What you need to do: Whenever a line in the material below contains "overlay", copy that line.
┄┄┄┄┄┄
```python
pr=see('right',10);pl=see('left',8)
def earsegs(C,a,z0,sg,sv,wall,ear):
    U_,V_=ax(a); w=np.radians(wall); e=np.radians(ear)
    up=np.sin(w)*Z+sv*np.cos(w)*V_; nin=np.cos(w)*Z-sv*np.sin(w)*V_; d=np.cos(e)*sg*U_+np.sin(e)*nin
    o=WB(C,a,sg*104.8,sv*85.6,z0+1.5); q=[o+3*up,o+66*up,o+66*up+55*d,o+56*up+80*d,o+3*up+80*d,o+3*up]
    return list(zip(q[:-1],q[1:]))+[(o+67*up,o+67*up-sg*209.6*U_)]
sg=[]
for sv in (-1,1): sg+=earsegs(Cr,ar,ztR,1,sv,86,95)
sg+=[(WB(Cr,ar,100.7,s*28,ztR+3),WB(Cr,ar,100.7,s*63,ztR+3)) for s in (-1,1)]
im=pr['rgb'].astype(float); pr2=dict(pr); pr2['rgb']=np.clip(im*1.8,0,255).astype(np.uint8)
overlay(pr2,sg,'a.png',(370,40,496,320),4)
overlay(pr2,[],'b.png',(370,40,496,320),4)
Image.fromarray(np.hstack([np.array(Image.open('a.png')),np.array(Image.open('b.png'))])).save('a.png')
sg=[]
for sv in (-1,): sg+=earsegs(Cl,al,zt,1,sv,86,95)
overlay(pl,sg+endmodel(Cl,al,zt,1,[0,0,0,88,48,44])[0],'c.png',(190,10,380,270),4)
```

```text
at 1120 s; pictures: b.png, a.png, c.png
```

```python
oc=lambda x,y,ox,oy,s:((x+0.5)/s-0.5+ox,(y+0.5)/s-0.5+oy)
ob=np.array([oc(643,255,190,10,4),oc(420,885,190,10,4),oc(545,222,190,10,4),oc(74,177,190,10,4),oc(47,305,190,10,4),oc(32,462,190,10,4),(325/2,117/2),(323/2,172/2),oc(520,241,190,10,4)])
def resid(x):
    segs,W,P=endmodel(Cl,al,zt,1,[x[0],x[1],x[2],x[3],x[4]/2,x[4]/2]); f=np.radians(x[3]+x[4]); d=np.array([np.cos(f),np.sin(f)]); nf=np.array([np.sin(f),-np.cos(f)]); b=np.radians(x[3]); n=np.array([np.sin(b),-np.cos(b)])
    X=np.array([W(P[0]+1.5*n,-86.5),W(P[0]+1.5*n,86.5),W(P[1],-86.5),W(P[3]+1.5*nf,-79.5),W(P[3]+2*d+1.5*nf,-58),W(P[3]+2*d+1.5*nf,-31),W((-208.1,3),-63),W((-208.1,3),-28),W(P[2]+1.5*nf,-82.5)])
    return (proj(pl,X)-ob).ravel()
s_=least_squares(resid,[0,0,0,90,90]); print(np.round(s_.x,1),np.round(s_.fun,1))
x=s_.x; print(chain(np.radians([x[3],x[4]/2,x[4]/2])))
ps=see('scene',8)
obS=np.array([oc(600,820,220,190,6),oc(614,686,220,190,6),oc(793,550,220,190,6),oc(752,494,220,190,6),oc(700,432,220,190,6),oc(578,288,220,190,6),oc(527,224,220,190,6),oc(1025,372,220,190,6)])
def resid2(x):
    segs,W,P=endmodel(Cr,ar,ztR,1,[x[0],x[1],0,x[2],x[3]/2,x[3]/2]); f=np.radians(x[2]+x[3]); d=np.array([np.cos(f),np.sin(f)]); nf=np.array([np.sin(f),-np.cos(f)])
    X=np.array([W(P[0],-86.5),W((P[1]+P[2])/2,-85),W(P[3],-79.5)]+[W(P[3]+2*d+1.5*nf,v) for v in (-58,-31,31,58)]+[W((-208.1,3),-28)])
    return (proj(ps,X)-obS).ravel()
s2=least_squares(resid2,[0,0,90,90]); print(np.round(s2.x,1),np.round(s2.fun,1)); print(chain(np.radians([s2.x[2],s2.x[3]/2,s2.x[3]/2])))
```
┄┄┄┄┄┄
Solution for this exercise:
overlay(pr2,sg,'a.png',(370,40,496,320),4)
overlay(pr2,[],'b.png',(370,40,496,320),4)
overlay(pl,sg+endmodel(Cl,al,zt,1,[0,0,0,88,48,44])[0],'c.png',(190,10,380,270),4)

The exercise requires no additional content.